The effect of oral omeprazole on the disposition of lignocaine

Summary The effects of the gastric antisecretory drug, omeprazole, on the disposition of lignocaine were studied in 10 healthy male volunteers in a double‐blind, randomised, placebo‐controlled, two‐period crossover trial. Omeprazole 40 mg or placebo was taken daily for one week before administration of lignocaine 1 mg.kg ‐1 (3.7 μmol.kg ‐1 ) given intravenously over 10 min. Venous concentrations of lignocaine and its metabolite monoethylglycinexylidine were measured in plasma with reversed phase liquid chromatography.

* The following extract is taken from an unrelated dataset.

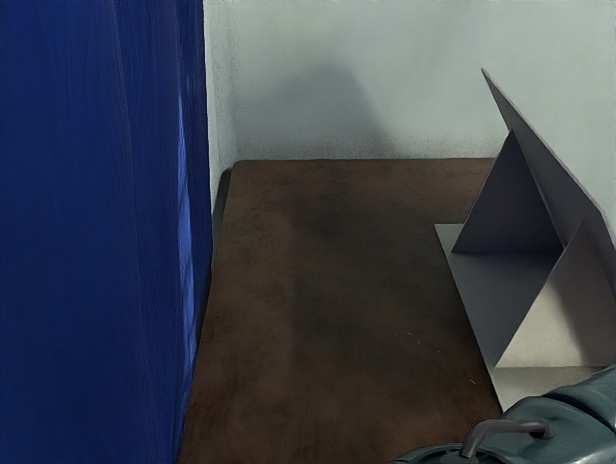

The mean (95% CI) areas under the curve at infinity for lignocaine after pretreatment with omeprazole or placebo were 6.67 (4.90–8.45) μmol.h.l ‐1 and 6.14 (5.05‐7.23) μmol.h.l ‐1 , respectively (p = 0.44). The respective areas for monoethylglycinexylidine were 1.85 (1.25‐2.45) μmol.h.l ‐1 and 1.79 (1.44‐2.14) μmol.h.r ‐1 (p = 0.78). Similarly, omeprazole had no significant effect on the half‐lives of lignocaine or methylglycinexylidine.